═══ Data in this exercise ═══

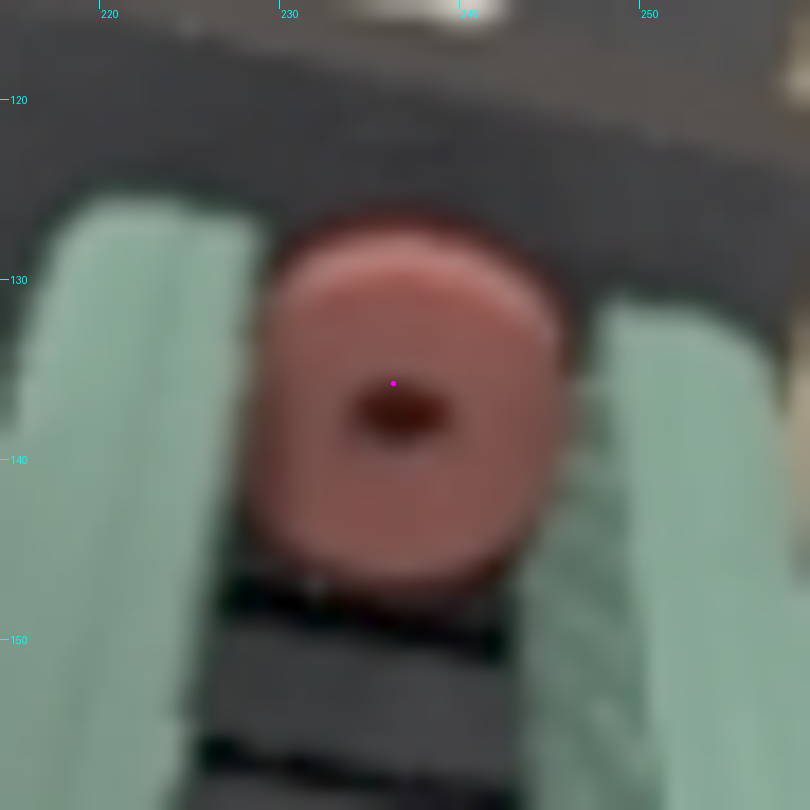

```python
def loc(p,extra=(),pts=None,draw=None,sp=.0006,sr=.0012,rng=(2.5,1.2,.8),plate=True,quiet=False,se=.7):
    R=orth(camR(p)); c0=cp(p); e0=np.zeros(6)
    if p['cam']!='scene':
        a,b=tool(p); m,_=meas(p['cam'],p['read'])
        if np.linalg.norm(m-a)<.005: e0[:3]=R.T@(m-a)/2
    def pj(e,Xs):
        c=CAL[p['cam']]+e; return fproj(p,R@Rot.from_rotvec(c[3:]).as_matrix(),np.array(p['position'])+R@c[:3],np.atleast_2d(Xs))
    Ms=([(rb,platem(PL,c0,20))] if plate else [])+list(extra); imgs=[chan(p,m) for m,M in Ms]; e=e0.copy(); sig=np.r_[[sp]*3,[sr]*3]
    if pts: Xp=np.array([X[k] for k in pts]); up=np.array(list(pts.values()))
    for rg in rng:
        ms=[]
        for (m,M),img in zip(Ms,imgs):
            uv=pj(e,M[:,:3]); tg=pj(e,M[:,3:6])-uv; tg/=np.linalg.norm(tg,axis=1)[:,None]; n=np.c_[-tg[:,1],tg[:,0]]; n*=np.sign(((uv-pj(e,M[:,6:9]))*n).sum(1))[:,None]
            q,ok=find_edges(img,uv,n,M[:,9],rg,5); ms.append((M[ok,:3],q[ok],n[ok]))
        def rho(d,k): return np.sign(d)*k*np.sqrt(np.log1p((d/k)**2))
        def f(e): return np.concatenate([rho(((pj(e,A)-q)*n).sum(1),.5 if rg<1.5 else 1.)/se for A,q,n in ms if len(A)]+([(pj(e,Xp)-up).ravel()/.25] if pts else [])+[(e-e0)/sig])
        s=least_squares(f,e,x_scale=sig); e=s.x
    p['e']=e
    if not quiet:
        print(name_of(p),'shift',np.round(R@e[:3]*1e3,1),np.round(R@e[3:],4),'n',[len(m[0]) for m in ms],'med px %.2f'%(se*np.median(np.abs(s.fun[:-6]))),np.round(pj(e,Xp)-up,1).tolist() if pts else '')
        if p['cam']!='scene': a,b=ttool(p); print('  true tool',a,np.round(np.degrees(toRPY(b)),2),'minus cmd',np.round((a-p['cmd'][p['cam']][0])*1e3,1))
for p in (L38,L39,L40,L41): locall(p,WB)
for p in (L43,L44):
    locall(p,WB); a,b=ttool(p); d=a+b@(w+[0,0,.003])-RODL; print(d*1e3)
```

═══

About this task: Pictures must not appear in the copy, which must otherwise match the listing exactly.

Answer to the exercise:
```python
def loc(p,extra=(),pts=None,draw=None,sp=.0006,sr=.0012,rng=(2.5,1.2,.8),plate=True,quiet=False,se=.7):
    R=orth(camR(p)); c0=cp(p); e0=np.zeros(6)
    if p['cam']!='scene':
        a,b=tool(p); m,_=meas(p['cam'],p['read'])
        if np.linalg.norm(m-a)<.005: e0[:3]=R.T@(m-a)/2
    def pj(e,Xs):
        c=CAL[p['cam']]+e; return fproj(p,R@Rot.from_rotvec(c[3:]).as_matrix(),np.array(p['position'])+R@c[:3],np.atleast_2d(Xs))
    Ms=([(rb,platem(PL,c0,20))] if plate else [])+list(extra); imgs=[chan(p,m) for m,M in Ms]; e=e0.copy(); sig=np.r_[[sp]*3,[sr]*3]
    if pts: Xp=np.array([X[k] for k in pts]); up=np.array(list(pts.values()))
    for rg in rng:
        ms=[]
        for (m,M),img in zip(Ms,imgs):
            uv=pj(e,M[:,:3]); tg=pj(e,M[:,3:6])-uv; tg/=np.linalg.norm(tg,axis=1)[:,None]; n=np.c_[-tg[:,1],tg[:,0]]; n*=np.sign(((uv-pj(e,M[:,6:9]))*n).sum(1))[:,None]
            q,ok=find_edges(img,uv,n,M[:,9],rg,5); ms.append((M[ok,:3],q[ok],n[ok]))
        def rho(d,k): return np.sign(d)*k*np.sqrt(np.log1p((d/k)**2))
        def f(e): return np.concatenate([rho(((pj(e,A)-q)*n).sum(1),.5 if rg<1.5 else 1.)/se for A,q,n in ms if len(A)]+([(pj(e,Xp)-up).ravel()/.25] if pts else [])+[(e-e0)/sig])
        s=least_squares(f,e,x_scale=sig); e=s.x
    p['e']=e
    if not quiet:
        print(name_of(p),'shift',np.round(R@e[:3]*1e3,1),np.round(R@e[3:],4),'n',[len(m[0]) for m in ms],'med px %.2f'%(se*np.median(np.abs(s.fun[:-6]))),np.round(pj(e,Xp)-up,1).tolist() if pts else '')
        if p['cam']!='scene': a,b=ttool(p); print('  true tool',a,np.round(np.degrees(toRPY(b)),2),'minus cmd',np.round((a-p['cmd'][p['cam']][0])*1e3,1))
for p in (L38,L39,L40,L41): locall(p,WB)
for p in (L43,L44):
    locall(p,WB); a,b=ttool(p); d=a+b@(w+[0,0,.003])-RODL; print(d*1e3)
```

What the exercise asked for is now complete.